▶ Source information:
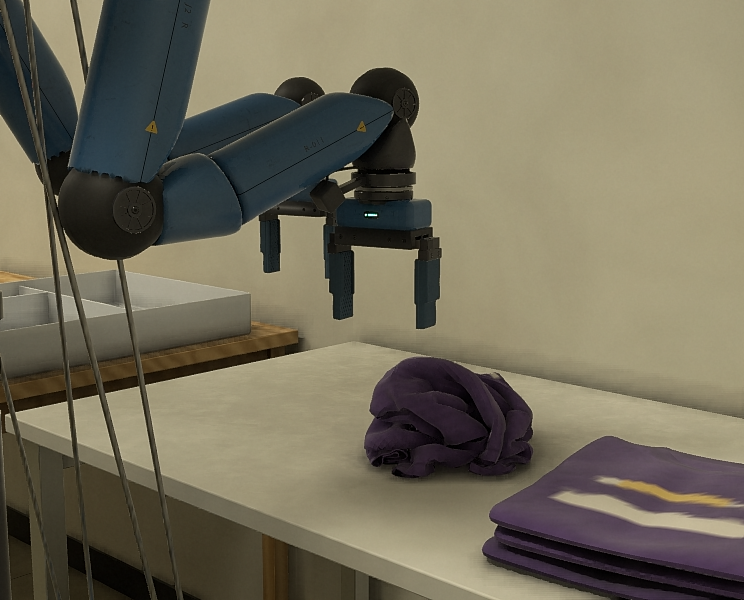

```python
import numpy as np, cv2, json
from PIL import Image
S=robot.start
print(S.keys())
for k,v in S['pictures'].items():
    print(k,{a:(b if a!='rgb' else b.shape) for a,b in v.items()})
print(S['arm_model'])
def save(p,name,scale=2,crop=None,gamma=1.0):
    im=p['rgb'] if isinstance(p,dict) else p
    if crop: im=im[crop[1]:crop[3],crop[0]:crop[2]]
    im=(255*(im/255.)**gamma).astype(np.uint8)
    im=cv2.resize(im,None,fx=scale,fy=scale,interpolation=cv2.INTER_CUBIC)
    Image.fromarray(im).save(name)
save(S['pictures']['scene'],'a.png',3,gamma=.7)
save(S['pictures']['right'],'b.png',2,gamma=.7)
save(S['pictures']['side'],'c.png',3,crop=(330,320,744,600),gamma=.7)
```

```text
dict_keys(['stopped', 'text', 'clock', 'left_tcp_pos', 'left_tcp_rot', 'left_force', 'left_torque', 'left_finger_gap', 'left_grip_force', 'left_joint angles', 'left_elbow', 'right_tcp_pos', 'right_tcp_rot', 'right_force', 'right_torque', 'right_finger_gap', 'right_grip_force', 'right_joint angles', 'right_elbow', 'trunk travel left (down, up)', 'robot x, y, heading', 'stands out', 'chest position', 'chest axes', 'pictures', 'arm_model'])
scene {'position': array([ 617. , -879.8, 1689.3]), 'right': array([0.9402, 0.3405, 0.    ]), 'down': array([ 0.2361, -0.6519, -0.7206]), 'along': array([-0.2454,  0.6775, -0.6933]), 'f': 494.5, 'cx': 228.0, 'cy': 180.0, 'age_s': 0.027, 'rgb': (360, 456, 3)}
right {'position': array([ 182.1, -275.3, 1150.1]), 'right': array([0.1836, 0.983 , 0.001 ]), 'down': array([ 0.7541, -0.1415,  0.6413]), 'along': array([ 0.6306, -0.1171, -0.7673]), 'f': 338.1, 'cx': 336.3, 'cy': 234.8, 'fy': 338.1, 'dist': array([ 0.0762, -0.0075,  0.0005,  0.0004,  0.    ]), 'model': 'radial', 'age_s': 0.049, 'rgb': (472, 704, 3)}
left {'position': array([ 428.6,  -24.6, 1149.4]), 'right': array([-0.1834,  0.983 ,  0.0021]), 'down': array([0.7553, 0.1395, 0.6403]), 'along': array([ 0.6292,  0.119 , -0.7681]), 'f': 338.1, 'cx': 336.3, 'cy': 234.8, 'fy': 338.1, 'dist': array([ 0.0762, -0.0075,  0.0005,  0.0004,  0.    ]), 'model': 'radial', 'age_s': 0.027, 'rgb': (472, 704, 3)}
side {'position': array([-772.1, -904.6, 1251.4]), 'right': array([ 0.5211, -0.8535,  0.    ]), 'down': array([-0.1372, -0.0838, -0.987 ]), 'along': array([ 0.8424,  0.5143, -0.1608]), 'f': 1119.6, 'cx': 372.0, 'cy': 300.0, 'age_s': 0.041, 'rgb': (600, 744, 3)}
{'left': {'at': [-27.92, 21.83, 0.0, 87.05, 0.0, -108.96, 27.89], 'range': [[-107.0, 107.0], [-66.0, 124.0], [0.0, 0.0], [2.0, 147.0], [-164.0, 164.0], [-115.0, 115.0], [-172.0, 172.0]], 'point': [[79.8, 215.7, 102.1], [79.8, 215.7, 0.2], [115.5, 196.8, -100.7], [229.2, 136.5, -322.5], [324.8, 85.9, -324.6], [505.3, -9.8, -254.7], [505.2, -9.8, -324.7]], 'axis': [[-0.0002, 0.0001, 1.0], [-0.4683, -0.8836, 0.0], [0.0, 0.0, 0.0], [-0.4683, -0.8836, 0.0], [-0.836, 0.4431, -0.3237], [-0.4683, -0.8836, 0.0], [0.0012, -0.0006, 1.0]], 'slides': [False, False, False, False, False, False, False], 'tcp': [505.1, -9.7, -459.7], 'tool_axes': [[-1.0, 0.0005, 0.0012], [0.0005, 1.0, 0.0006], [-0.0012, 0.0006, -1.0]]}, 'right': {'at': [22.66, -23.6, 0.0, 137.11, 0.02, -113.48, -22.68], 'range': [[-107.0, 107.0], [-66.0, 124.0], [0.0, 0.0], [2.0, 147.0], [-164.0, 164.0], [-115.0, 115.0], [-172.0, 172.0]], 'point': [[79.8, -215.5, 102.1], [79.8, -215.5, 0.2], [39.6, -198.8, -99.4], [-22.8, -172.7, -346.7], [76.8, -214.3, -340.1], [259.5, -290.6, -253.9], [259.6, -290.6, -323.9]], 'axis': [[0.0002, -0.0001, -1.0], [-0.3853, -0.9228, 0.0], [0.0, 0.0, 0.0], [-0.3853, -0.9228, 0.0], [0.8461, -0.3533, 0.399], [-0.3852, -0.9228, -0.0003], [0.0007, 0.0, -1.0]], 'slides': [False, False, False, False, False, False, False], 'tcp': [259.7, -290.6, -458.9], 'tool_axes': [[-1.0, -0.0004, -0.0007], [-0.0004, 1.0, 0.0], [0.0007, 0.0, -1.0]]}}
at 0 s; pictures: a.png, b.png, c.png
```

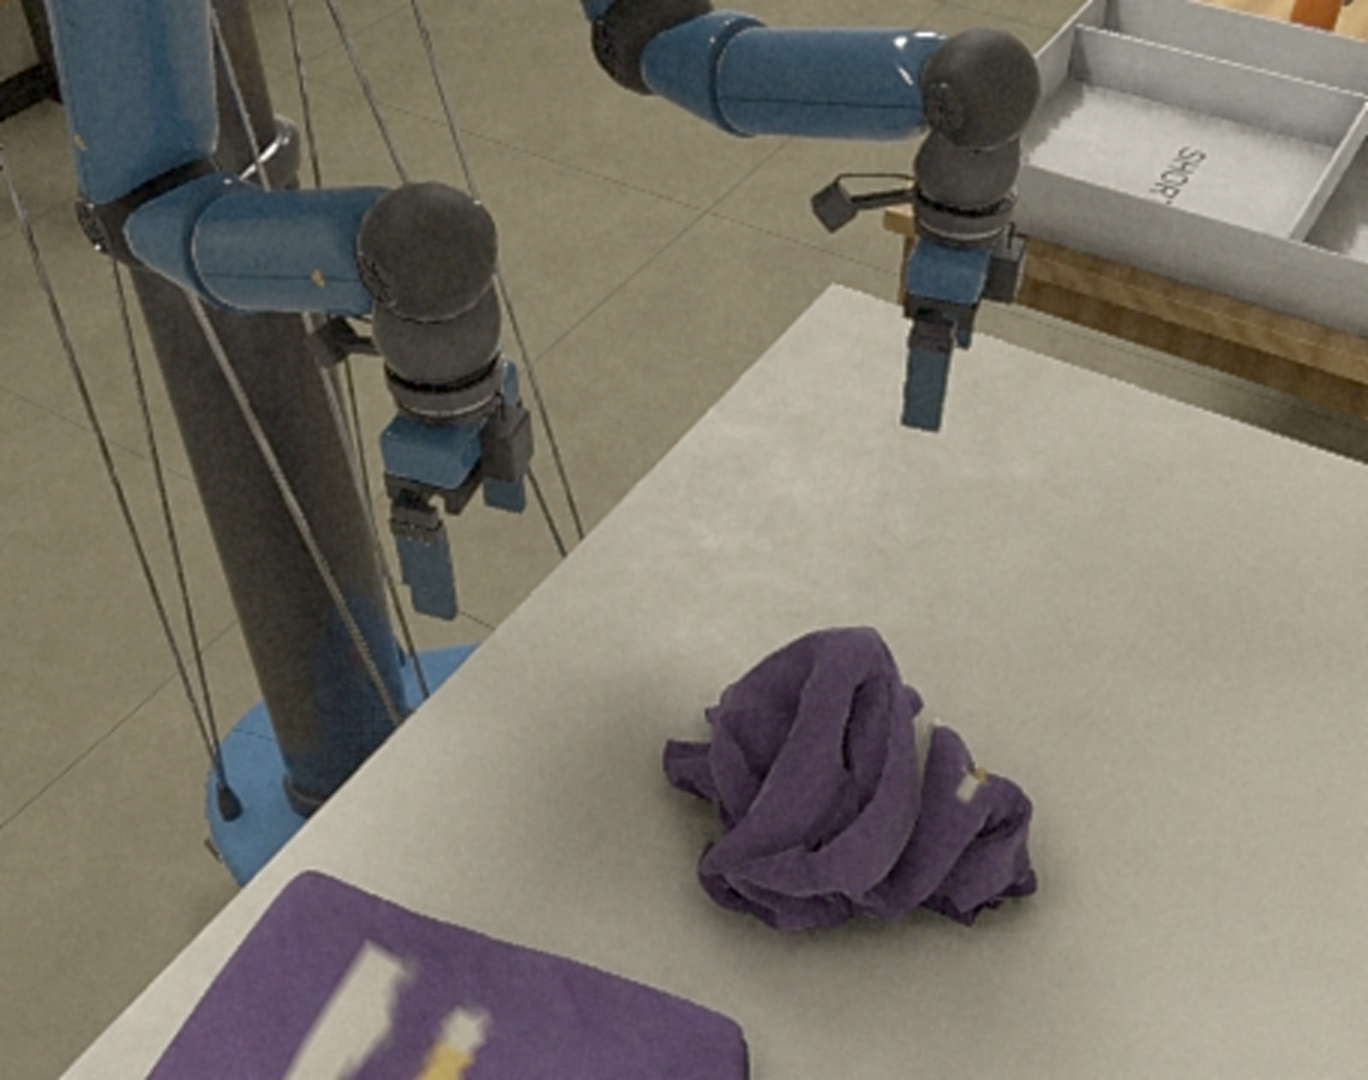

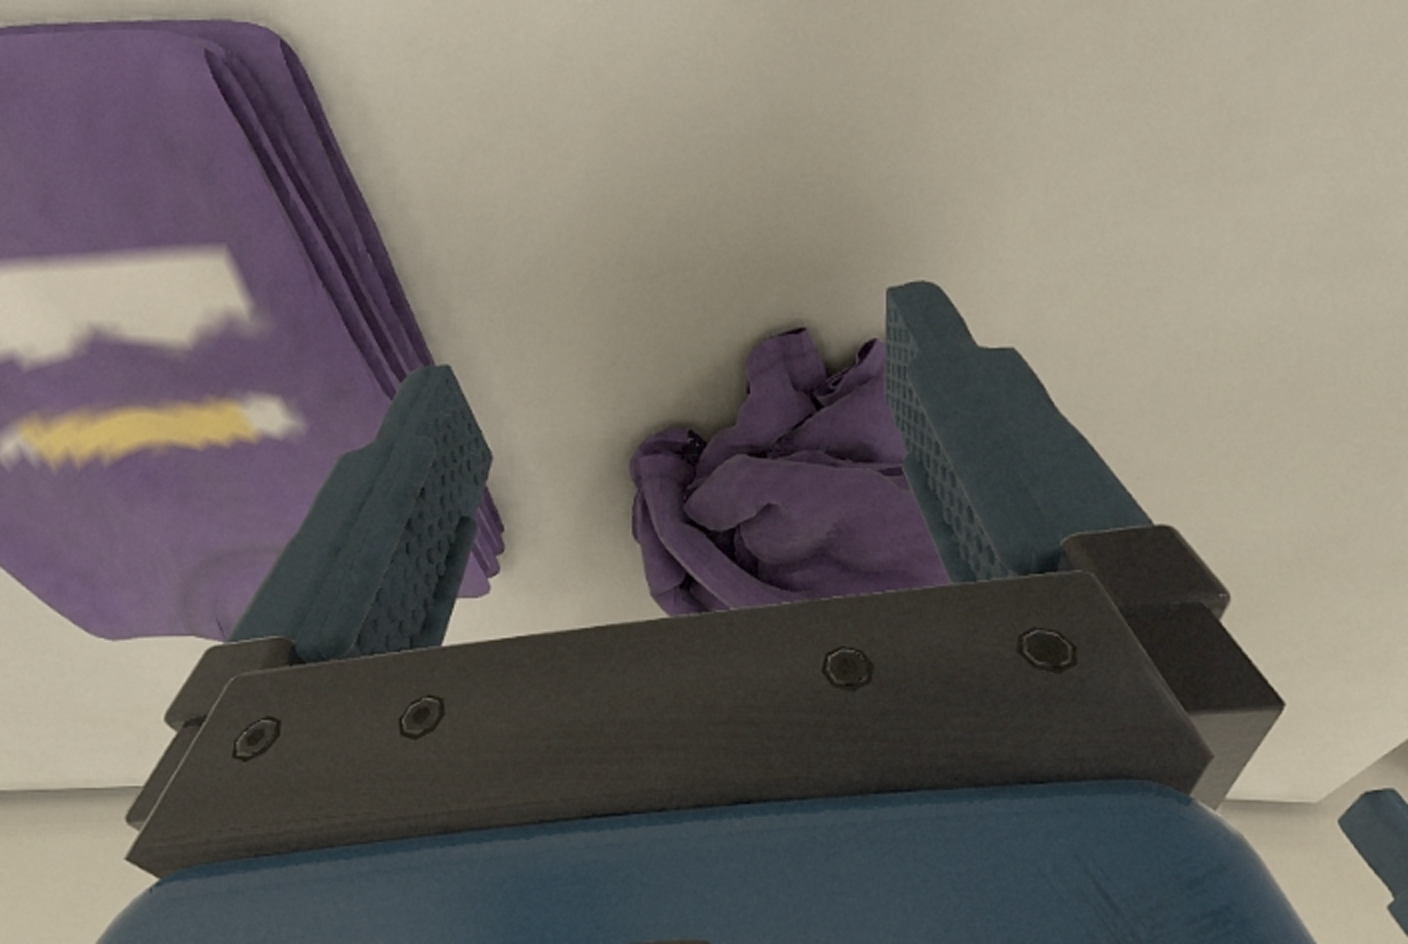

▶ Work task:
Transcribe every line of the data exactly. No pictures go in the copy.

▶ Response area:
```python
import numpy as np, cv2, json
from PIL import Image
S=robot.start
print(S.keys())
for k,v in S['pictures'].items():
    print(k,{a:(b if a!='rgb' else b.shape) for a,b in v.items()})
print(S['arm_model'])
def save(p,name,scale=2,crop=None,gamma=1.0):
    im=p['rgb'] if isinstance(p,dict) else p
    if crop: im=im[crop[1]:crop[3],crop[0]:crop[2]]
    im=(255*(im/255.)**gamma).astype(np.uint8)
    im=cv2.resize(im,None,fx=scale,fy=scale,interpolation=cv2.INTER_CUBIC)
    Image.fromarray(im).save(name)
save(S['pictures']['scene'],'a.png',3,gamma=.7)
save(S['pictures']['right'],'b.png',2,gamma=.7)
save(S['pictures']['side'],'c.png',3,crop=(330,320,744,600),gamma=.7)
```

```text
dict_keys(['stopped', 'text', 'clock', 'left_tcp_pos', 'left_tcp_rot', 'left_force', 'left_torque', 'left_finger_gap', 'left_grip_force', 'left_joint angles', 'left_elbow', 'right_tcp_pos', 'right_tcp_rot', 'right_force', 'right_torque', 'right_finger_gap', 'right_grip_force', 'right_joint angles', 'right_elbow', 'trunk travel left (down, up)', 'robot x, y, heading', 'stands out', 'chest position', 'chest axes', 'pictures', 'arm_model'])
scene {'position': array([ 617. , -879.8, 1689.3]), 'right': array([0.9402, 0.3405, 0.    ]), 'down': array([ 0.2361, -0.6519, -0.7206]), 'along': array([-0.2454,  0.6775, -0.6933]), 'f': 494.5, 'cx': 228.0, 'cy': 180.0, 'age_s': 0.027, 'rgb': (360, 456, 3)}
right {'position': array([ 182.1, -275.3, 1150.1]), 'right': array([0.1836, 0.983 , 0.001 ]), 'down': array([ 0.7541, -0.1415,  0.6413]), 'along': array([ 0.6306, -0.1171, -0.7673]), 'f': 338.1, 'cx': 336.3, 'cy': 234.8, 'fy': 338.1, 'dist': array([ 0.0762, -0.0075,  0.0005,  0.0004,  0.    ]), 'model': 'radial', 'age_s': 0.049, 'rgb': (472, 704, 3)}
left {'position': array([ 428.6,  -24.6, 1149.4]), 'right': array([-0.1834,  0.983 ,  0.0021]), 'down': array([0.7553, 0.1395, 0.6403]), 'along': array([ 0.6292,  0.119 , -0.7681]), 'f': 338.1, 'cx': 336.3, 'cy': 234.8, 'fy': 338.1, 'dist': array([ 0.0762, -0.0075,  0.0005,  0.0004,  0.    ]), 'model': 'radial', 'age_s': 0.027, 'rgb': (472, 704, 3)}
side {'position': array([-772.1, -904.6, 1251.4]), 'right': array([ 0.5211, -0.8535,  0.    ]), 'down': array([-0.1372, -0.0838, -0.987 ]), 'along': array([ 0.8424,  0.5143, -0.1608]), 'f': 1119.6, 'cx': 372.0, 'cy': 300.0, 'age_s': 0.041, 'rgb': (600, 744, 3)}
{'left': {'at': [-27.92, 21.83, 0.0, 87.05, 0.0, -108.96, 27.89], 'range': [[-107.0, 107.0], [-66.0, 124.0], [0.0, 0.0], [2.0, 147.0], [-164.0, 164.0], [-115.0, 115.0], [-172.0, 172.0]], 'point': [[79.8, 215.7, 102.1], [79.8, 215.7, 0.2], [115.5, 196.8, -100.7], [229.2, 136.5, -322.5], [324.8, 85.9, -324.6], [505.3, -9.8, -254.7], [505.2, -9.8, -324.7]], 'axis': [[-0.0002, 0.0001, 1.0], [-0.4683, -0.8836, 0.0], [0.0, 0.0, 0.0], [-0.4683, -0.8836, 0.0], [-0.836, 0.4431, -0.3237], [-0.4683, -0.8836, 0.0], [0.0012, -0.0006, 1.0]], 'slides': [False, False, False, False, False, False, False], 'tcp': [505.1, -9.7, -459.7], 'tool_axes': [[-1.0, 0.0005, 0.0012], [0.0005, 1.0, 0.0006], [-0.0012, 0.0006, -1.0]]}, 'right': {'at': [22.66, -23.6, 0.0, 137.11, 0.02, -113.48, -22.68], 'range': [[-107.0, 107.0], [-66.0, 124.0], [0.0, 0.0], [2.0, 147.0], [-164.0, 164.0], [-115.0, 115.0], [-172.0, 172.0]], 'point': [[79.8, -215.5, 102.1], [79.8, -215.5, 0.2], [39.6, -198.8, -99.4], [-22.8, -172.7, -346.7], [76.8, -214.3, -340.1], [259.5, -290.6, -253.9], [259.6, -290.6, -323.9]], 'axis': [[0.0002, -0.0001, -1.0], [-0.3853, -0.9228, 0.0], [0.0, 0.0, 0.0], [-0.3853, -0.9228, 0.0], [0.8461, -0.3533, 0.399], [-0.3852, -0.9228, -0.0003], [0.0007, 0.0, -1.0]], 'slides': [False, False, False, False, False, False, False], 'tcp': [259.7, -290.6, -458.9], 'tool_axes': [[-1.0, -0.0004, -0.0007], [-0.0004, 1.0, 0.0], [0.0007, 0.0, -1.0]]}}
at 0 s; pictures: a.png, b.png, c.png
```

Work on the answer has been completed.